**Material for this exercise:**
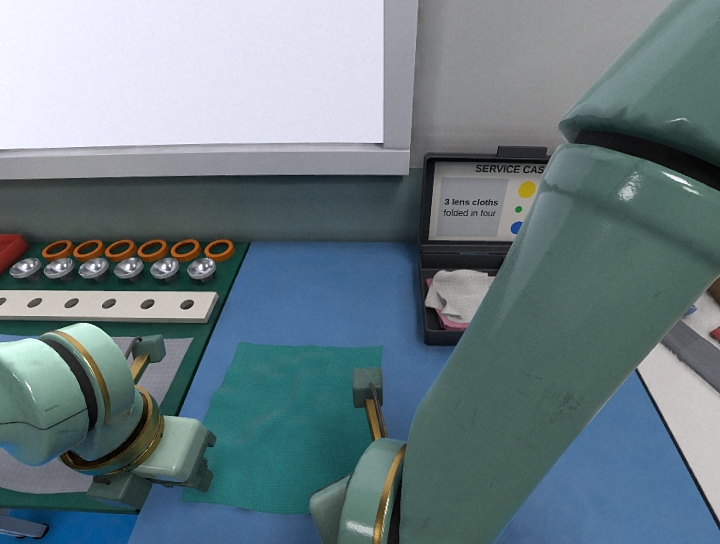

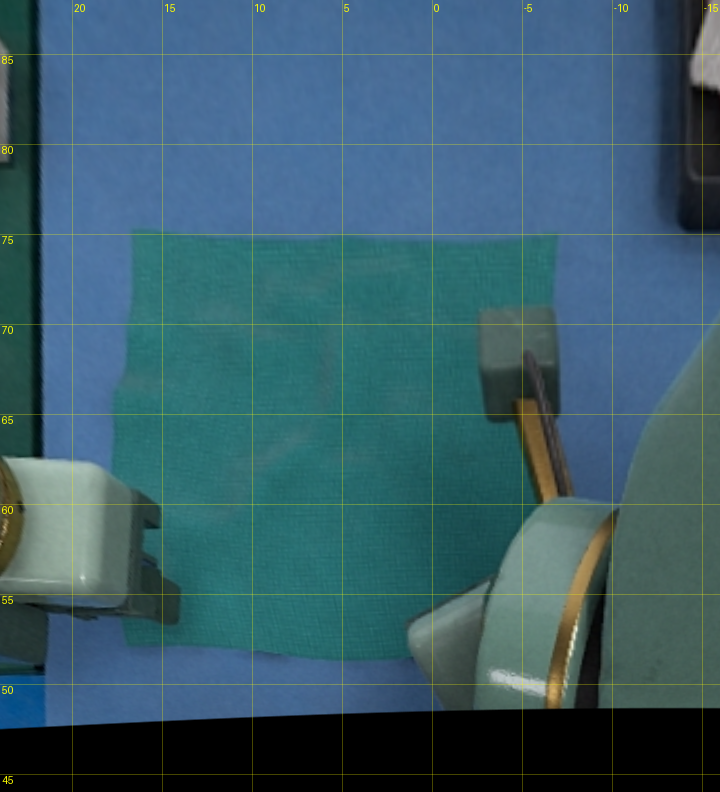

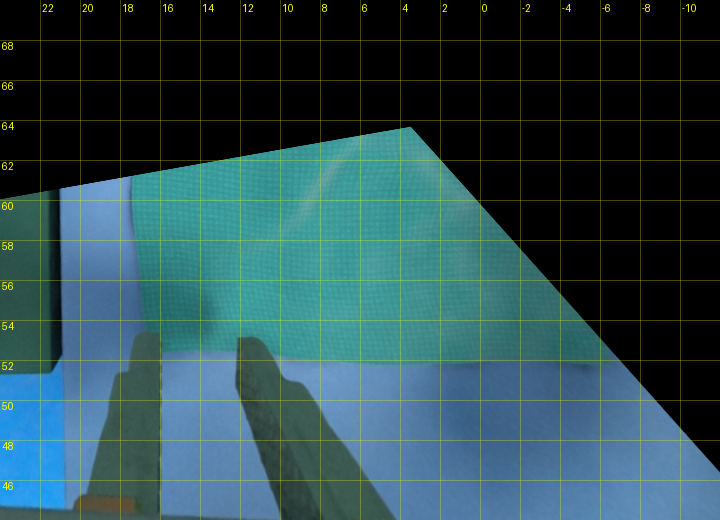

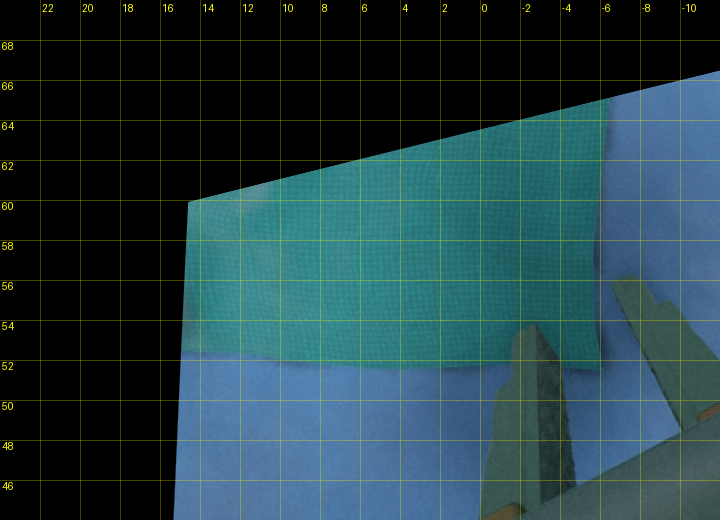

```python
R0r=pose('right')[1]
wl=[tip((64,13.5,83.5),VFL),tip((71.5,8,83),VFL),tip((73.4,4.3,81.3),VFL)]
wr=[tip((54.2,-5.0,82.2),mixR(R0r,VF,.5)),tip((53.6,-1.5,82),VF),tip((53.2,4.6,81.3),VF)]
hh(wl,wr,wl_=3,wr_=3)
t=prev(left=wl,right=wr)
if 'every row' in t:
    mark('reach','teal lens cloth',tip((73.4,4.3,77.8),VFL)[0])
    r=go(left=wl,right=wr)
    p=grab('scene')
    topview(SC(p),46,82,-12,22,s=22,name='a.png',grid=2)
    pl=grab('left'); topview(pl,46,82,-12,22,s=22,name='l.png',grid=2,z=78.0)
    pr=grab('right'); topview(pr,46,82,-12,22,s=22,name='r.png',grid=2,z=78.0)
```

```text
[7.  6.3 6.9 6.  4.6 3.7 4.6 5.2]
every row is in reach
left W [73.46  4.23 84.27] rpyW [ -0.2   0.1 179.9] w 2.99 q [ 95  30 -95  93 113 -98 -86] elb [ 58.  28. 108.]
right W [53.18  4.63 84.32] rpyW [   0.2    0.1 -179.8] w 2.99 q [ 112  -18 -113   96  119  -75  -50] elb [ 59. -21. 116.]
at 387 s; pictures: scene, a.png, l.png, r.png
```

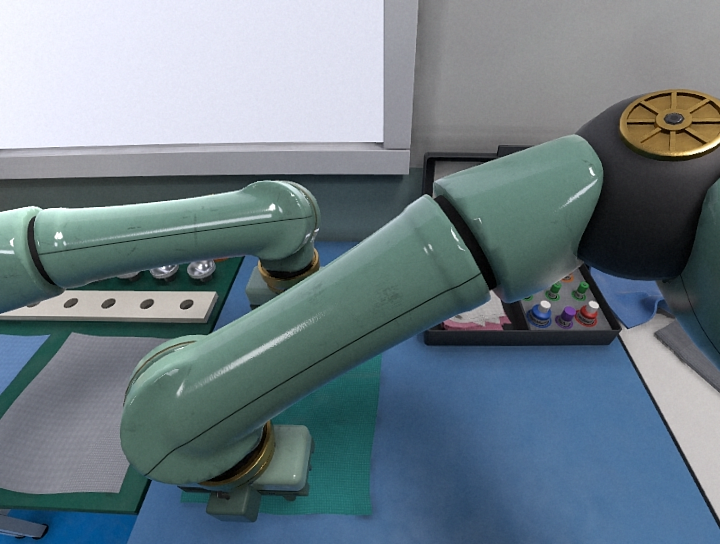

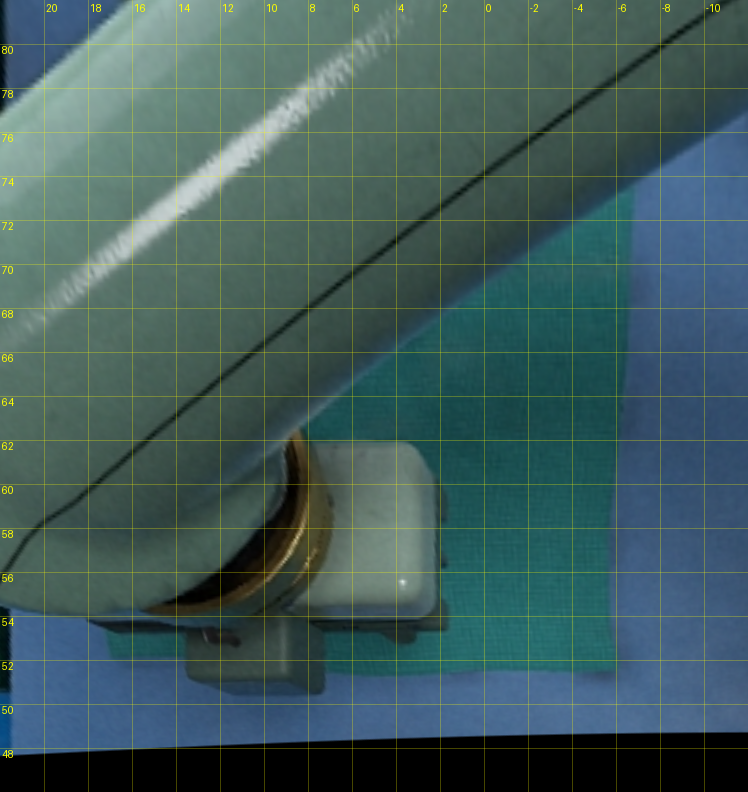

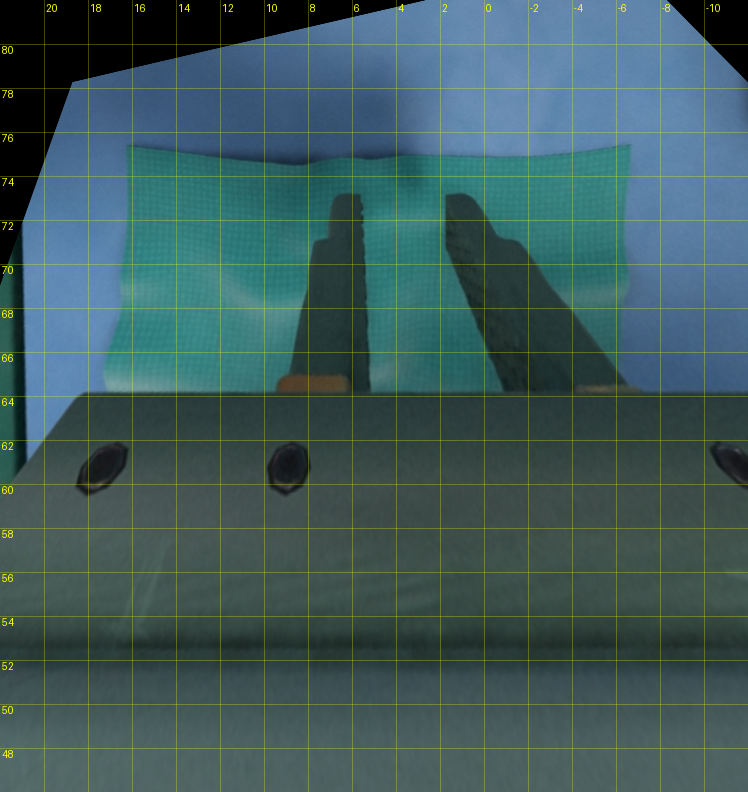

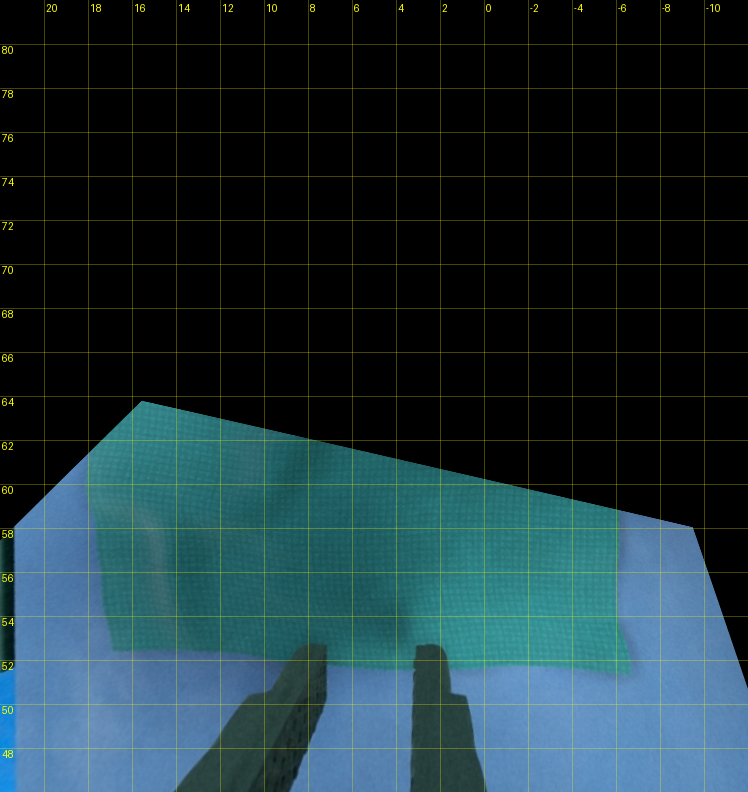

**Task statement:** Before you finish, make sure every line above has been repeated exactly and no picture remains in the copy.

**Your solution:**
```python
R0r=pose('right')[1]
wl=[tip((64,13.5,83.5),VFL),tip((71.5,8,83),VFL),tip((73.4,4.3,81.3),VFL)]
wr=[tip((54.2,-5.0,82.2),mixR(R0r,VF,.5)),tip((53.6,-1.5,82),VF),tip((53.2,4.6,81.3),VF)]
hh(wl,wr,wl_=3,wr_=3)
t=prev(left=wl,right=wr)
if 'every row' in t:
    mark('reach','teal lens cloth',tip((73.4,4.3,77.8),VFL)[0])
    r=go(left=wl,right=wr)
    p=grab('scene')
    topview(SC(p),46,82,-12,22,s=22,name='a.png',grid=2)
    pl=grab('left'); topview(pl,46,82,-12,22,s=22,name='l.png',grid=2,z=78.0)
    pr=grab('right'); topview(pr,46,82,-12,22,s=22,name='r.png',grid=2,z=78.0)
```

```text
[7.  6.3 6.9 6.  4.6 3.7 4.6 5.2]
every row is in reach
left W [73.46  4.23 84.27] rpyW [ -0.2   0.1 179.9] w 2.99 q [ 95  30 -95  93 113 -98 -86] elb [ 58.  28. 108.]
right W [53.18  4.63 84.32] rpyW [   0.2    0.1 -179.8] w 2.99 q [ 112  -18 -113   96  119  -75  -50] elb [ 59. -21. 116.]
at 387 s; pictures: scene, a.png, l.png, r.png
```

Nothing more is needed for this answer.